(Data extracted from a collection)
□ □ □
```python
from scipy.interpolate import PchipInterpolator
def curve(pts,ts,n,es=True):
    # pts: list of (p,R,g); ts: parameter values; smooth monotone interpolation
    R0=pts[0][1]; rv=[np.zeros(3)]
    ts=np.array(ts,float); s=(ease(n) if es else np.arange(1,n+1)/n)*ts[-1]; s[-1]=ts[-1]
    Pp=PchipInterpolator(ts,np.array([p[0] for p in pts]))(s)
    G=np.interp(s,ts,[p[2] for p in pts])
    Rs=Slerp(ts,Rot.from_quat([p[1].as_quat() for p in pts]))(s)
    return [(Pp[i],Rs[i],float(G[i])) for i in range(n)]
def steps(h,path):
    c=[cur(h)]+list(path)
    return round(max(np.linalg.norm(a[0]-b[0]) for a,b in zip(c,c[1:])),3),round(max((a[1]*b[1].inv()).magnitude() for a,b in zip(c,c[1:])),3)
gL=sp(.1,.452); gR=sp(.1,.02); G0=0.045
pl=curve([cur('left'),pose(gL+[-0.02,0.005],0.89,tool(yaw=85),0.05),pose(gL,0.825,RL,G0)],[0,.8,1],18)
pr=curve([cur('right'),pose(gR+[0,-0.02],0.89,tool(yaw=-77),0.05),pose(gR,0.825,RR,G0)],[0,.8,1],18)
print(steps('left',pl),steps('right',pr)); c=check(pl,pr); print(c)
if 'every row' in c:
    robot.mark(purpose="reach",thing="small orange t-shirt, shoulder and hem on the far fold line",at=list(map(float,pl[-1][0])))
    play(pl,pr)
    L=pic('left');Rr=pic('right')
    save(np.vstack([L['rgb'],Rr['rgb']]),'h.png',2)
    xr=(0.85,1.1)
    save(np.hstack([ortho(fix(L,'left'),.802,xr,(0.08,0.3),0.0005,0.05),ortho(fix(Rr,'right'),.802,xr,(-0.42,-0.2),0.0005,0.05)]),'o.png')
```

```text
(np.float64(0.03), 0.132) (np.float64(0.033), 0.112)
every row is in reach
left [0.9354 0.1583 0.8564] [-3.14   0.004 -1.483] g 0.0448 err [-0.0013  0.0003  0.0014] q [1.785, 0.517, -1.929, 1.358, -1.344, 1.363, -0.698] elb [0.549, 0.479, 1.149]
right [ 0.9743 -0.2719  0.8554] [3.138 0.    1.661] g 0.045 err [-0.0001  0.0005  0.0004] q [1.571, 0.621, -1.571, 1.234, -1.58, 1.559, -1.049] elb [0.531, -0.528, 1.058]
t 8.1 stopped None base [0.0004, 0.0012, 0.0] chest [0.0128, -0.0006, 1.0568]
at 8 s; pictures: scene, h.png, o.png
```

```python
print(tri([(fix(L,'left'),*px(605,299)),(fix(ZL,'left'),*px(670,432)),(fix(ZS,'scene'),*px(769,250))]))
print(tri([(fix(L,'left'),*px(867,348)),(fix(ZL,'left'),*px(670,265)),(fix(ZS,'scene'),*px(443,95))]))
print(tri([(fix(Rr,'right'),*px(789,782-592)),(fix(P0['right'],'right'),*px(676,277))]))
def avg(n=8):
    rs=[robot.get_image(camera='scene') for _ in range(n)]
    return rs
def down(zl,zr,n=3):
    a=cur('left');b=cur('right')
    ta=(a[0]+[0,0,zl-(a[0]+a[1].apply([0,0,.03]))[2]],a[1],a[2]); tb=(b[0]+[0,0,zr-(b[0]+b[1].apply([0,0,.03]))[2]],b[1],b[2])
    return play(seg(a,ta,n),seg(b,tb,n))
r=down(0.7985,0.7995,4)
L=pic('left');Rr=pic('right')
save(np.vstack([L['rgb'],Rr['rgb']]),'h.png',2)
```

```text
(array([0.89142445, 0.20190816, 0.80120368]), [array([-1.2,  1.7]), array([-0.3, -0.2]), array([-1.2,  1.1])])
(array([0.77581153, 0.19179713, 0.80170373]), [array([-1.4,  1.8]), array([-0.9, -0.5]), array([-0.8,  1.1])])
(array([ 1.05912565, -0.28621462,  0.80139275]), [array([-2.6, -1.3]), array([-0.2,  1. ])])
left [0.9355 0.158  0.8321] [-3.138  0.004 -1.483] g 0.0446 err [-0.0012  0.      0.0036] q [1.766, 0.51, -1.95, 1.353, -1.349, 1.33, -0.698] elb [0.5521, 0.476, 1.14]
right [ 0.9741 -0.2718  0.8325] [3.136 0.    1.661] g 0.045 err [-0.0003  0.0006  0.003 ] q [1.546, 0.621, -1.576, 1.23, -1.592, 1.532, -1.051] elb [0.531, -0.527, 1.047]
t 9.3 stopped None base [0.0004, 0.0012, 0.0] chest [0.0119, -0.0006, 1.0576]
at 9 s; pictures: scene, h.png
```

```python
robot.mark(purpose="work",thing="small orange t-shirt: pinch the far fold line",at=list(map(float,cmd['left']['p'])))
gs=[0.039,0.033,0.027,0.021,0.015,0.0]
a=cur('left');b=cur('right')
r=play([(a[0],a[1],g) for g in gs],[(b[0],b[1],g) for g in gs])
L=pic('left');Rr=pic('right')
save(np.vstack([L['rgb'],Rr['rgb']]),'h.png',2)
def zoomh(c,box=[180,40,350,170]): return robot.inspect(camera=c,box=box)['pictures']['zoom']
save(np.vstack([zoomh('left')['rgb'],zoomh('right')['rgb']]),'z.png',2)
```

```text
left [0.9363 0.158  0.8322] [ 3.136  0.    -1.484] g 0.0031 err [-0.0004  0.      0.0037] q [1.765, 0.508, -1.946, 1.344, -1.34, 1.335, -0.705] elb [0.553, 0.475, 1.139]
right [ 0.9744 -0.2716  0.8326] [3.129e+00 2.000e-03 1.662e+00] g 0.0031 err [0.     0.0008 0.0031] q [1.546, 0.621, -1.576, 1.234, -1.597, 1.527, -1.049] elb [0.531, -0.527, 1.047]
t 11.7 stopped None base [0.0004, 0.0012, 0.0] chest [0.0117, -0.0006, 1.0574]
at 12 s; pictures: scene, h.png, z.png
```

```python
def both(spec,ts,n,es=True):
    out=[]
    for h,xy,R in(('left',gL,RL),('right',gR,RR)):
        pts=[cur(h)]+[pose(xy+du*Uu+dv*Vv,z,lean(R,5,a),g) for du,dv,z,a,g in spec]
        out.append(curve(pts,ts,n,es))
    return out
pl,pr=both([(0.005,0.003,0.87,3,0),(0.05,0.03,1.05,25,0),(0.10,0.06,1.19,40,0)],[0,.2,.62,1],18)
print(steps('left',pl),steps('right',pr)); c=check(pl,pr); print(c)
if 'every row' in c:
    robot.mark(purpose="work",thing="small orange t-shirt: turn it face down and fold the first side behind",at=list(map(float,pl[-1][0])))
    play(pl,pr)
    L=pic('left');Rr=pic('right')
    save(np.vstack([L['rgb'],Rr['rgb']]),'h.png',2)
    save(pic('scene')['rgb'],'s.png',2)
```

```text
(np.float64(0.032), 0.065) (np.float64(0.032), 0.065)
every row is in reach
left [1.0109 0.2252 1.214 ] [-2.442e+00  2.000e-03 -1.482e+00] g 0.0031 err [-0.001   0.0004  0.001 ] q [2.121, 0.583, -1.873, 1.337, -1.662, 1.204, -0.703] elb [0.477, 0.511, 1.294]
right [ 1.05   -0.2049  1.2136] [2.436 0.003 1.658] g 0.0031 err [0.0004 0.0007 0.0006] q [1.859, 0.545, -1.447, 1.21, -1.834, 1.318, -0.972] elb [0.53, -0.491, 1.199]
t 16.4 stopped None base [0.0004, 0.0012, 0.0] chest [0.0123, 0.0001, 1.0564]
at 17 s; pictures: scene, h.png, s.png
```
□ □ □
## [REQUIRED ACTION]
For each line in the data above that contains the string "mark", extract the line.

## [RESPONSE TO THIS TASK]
    robot.mark(purpose="reach",thing="small orange t-shirt, shoulder and hem on the far fold line",at=list(map(float,pl[-1][0])))
robot.mark(purpose="work",thing="small orange t-shirt: pinch the far fold line",at=list(map(float,cmd['left']['p'])))
    robot.mark(purpose="work",thing="small orange t-shirt: turn it face down and fold the first side behind",at=list(map(float,pl[-1][0])))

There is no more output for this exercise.